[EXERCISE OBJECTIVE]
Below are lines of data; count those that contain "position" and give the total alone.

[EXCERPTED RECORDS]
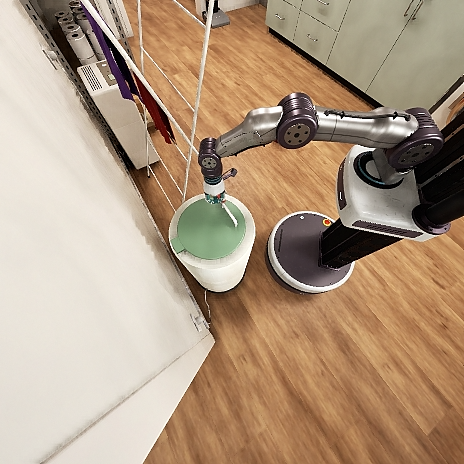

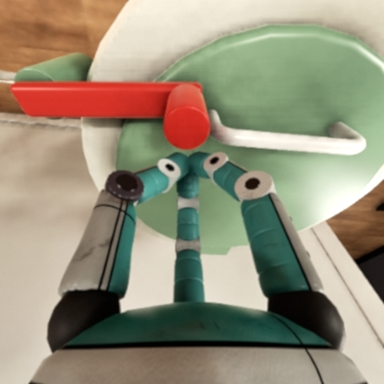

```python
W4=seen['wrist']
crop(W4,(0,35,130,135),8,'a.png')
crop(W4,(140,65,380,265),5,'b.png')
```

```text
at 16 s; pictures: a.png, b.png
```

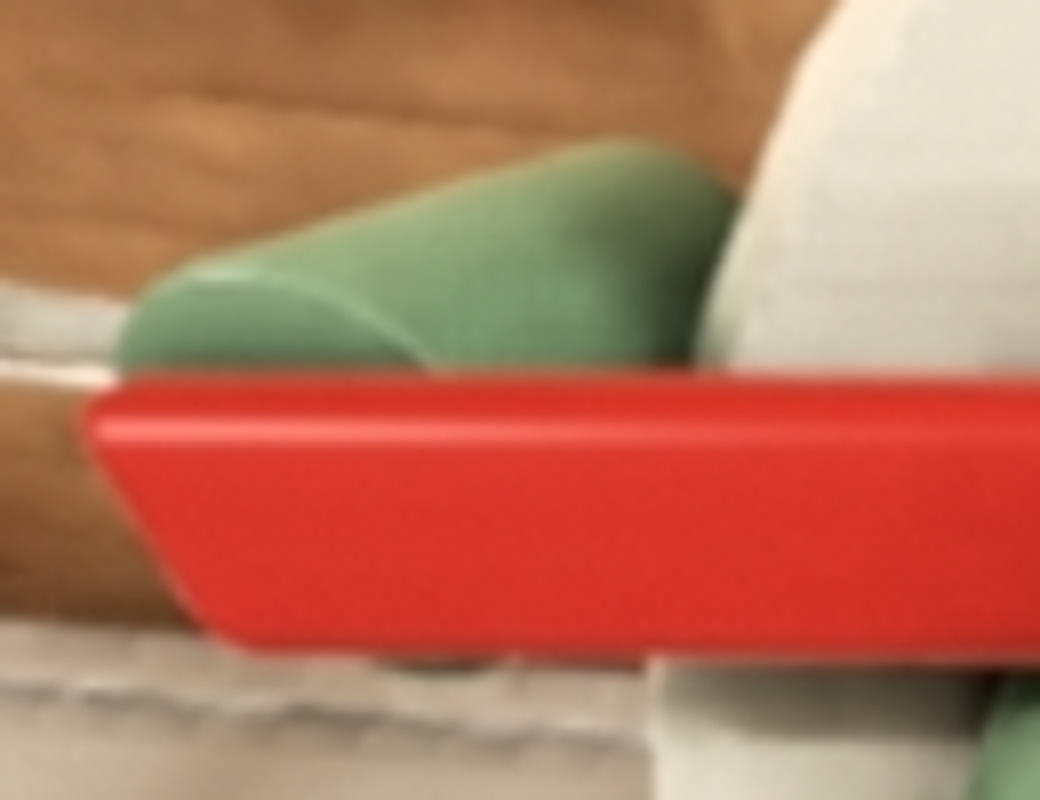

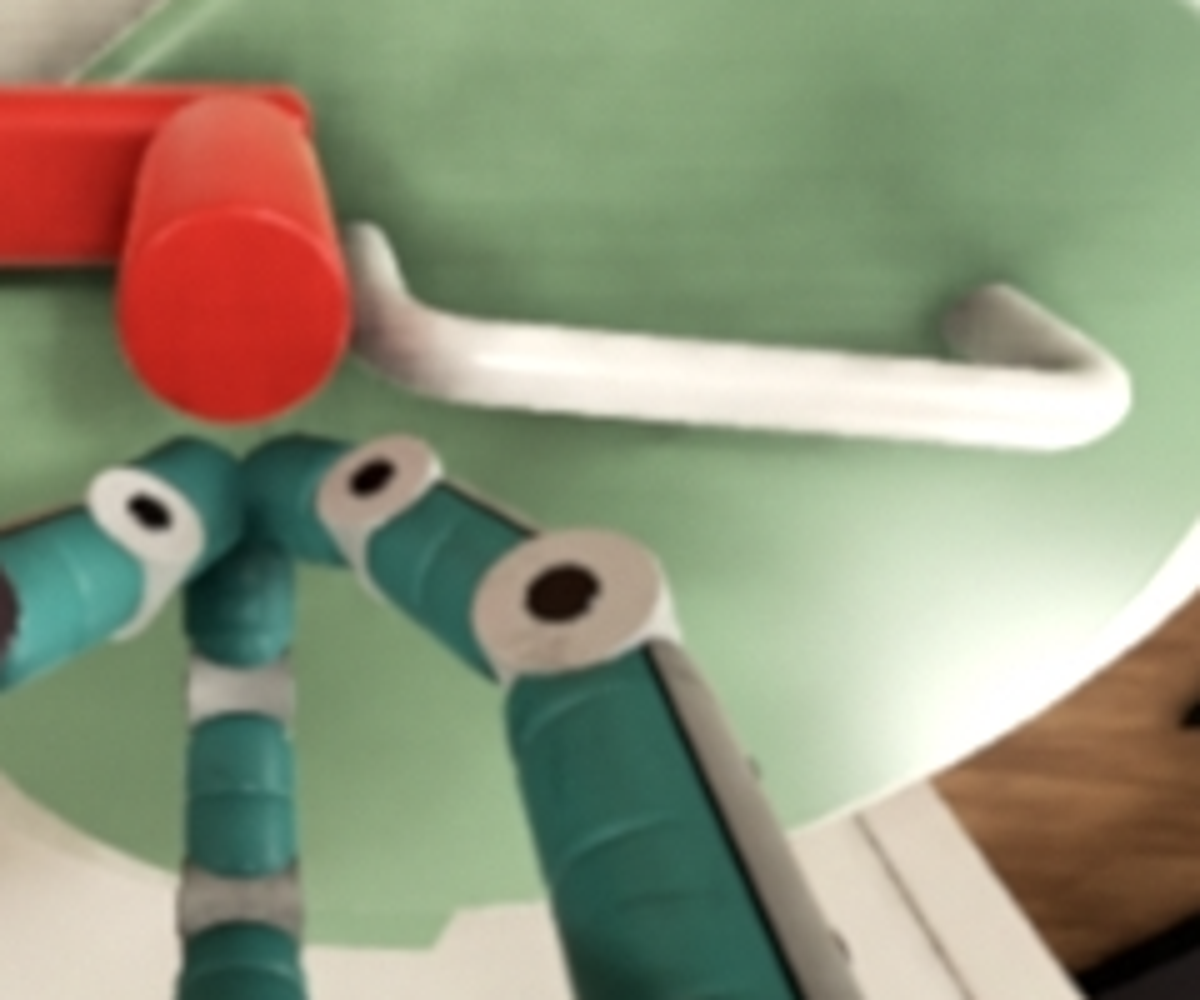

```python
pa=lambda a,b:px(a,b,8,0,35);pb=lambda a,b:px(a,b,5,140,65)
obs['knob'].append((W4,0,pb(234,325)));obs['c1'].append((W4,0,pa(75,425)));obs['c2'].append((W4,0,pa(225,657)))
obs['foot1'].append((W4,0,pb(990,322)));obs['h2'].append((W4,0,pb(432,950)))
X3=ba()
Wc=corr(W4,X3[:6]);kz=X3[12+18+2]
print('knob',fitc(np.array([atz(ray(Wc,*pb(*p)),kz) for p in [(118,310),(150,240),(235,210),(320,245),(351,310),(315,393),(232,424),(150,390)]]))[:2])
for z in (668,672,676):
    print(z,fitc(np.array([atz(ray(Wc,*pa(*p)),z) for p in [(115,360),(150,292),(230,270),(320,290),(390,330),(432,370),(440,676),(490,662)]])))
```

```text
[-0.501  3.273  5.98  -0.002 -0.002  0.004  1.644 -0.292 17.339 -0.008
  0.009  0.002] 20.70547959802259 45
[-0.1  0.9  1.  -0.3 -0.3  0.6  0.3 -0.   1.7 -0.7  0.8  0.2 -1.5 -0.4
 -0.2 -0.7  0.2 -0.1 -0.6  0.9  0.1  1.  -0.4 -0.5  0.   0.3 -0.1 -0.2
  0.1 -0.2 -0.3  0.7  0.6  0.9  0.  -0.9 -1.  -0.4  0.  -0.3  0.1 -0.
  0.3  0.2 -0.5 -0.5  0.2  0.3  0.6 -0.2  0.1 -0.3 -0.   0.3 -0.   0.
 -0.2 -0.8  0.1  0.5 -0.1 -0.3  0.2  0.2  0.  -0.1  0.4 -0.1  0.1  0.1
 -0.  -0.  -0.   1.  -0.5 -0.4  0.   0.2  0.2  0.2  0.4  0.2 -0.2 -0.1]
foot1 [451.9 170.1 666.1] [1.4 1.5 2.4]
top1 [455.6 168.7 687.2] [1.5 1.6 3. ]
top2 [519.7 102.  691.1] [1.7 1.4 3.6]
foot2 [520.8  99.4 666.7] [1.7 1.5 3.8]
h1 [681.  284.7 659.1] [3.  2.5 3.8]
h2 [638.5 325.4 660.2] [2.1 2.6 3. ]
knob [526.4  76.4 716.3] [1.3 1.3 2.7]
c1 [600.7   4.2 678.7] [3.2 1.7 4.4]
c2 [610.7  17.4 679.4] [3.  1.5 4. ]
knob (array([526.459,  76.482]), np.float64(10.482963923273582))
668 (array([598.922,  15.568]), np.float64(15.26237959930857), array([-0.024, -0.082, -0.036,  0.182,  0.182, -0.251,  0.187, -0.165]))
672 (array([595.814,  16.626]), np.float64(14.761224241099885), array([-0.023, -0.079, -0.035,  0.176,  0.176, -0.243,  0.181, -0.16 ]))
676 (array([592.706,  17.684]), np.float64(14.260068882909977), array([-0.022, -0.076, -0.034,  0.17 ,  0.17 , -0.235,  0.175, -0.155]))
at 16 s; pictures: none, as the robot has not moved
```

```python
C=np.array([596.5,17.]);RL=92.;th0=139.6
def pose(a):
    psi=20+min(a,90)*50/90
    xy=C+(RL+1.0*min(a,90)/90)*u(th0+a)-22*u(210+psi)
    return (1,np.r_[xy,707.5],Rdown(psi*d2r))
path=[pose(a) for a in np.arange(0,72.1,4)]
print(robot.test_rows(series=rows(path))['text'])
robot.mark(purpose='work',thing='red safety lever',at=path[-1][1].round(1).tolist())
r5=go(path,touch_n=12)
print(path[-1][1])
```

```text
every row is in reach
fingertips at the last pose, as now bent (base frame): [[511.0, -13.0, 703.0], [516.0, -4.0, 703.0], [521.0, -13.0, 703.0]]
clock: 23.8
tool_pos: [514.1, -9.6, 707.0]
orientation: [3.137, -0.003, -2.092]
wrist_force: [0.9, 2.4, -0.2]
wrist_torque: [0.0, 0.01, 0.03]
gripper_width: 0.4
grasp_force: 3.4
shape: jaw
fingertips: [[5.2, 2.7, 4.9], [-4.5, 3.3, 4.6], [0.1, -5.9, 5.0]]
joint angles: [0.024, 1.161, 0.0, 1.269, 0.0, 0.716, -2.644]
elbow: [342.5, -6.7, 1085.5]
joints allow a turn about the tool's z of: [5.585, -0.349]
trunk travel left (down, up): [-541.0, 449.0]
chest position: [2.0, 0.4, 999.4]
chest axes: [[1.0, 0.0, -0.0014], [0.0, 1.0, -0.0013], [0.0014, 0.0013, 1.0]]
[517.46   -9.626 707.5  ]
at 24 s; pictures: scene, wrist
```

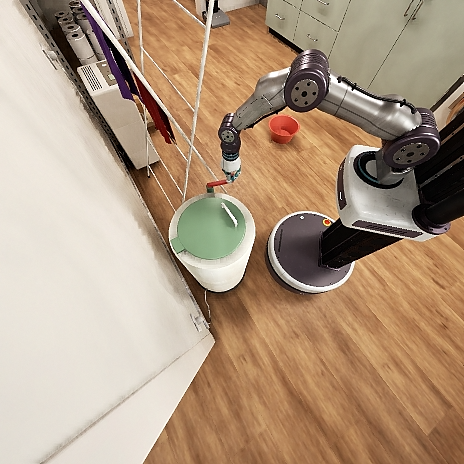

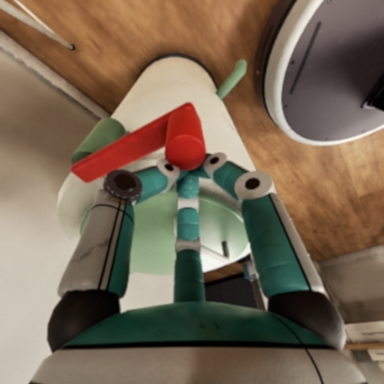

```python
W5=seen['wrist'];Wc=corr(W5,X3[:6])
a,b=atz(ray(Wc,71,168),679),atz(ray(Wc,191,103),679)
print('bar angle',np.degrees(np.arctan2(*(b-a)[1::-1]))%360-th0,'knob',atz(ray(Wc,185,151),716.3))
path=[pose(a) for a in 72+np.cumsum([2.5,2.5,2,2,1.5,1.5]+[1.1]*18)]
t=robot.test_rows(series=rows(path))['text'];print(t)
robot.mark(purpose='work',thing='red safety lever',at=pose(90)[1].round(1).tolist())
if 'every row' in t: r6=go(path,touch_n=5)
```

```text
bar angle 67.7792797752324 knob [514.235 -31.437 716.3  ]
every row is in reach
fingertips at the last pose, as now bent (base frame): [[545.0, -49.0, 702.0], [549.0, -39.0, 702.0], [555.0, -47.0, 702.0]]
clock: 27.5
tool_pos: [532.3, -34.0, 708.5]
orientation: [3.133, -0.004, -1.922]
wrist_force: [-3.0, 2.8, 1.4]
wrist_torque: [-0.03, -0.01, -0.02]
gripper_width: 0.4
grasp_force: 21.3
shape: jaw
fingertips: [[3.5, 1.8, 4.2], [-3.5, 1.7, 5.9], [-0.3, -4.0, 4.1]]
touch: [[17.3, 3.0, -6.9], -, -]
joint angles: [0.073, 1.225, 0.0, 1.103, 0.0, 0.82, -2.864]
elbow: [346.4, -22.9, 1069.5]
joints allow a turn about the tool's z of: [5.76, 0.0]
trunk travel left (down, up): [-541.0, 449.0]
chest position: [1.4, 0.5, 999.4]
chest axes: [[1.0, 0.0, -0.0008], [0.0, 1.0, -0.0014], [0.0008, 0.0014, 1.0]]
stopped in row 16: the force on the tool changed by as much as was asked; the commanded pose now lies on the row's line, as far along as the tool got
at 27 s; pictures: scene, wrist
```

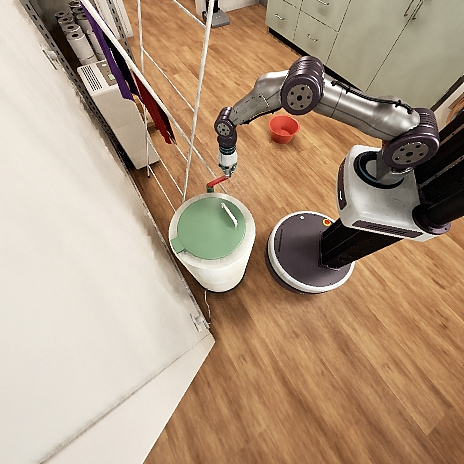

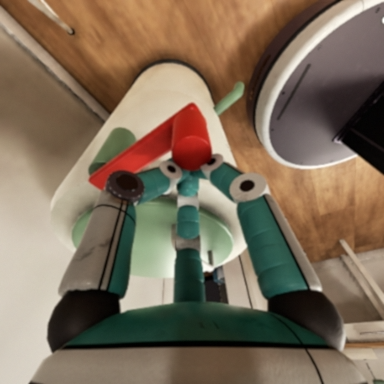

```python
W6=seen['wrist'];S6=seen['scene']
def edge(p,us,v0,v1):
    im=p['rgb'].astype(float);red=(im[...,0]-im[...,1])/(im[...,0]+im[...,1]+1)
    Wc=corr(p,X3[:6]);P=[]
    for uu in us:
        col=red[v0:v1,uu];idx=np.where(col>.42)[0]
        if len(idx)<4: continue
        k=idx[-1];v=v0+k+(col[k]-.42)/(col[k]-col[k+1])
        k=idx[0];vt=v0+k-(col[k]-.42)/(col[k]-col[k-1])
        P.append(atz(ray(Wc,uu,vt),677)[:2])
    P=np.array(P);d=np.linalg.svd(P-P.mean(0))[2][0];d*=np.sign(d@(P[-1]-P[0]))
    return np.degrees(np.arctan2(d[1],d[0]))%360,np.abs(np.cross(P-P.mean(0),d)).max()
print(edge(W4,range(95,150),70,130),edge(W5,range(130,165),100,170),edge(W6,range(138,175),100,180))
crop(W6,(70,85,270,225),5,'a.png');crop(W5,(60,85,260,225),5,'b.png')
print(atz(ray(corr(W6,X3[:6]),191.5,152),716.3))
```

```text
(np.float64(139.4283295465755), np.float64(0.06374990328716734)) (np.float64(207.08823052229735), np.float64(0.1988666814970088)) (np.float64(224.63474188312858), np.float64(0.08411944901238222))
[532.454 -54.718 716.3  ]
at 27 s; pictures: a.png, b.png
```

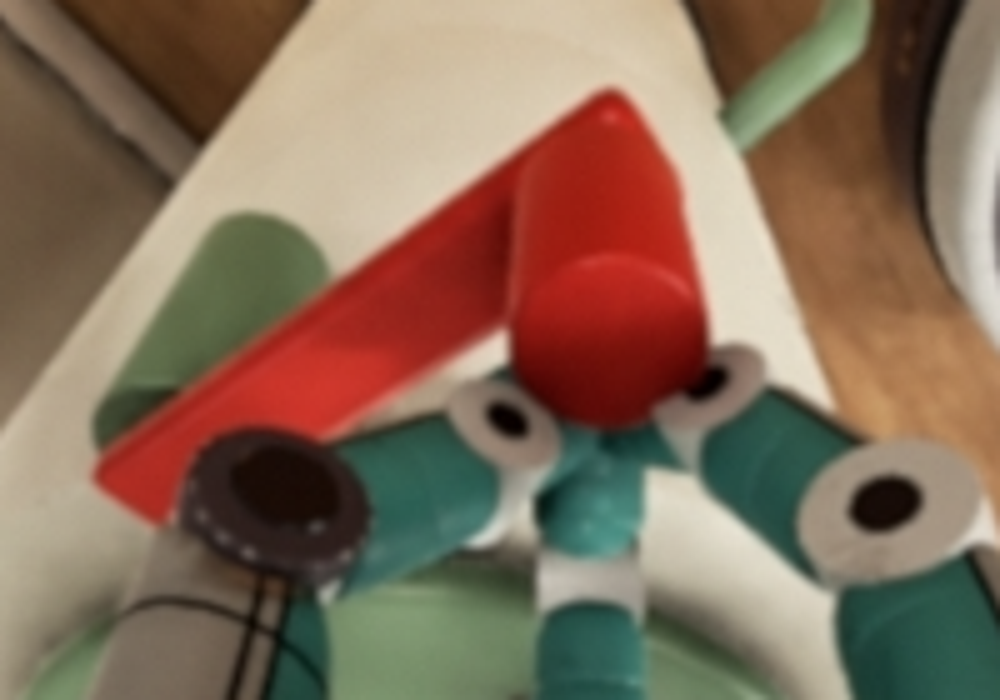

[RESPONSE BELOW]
2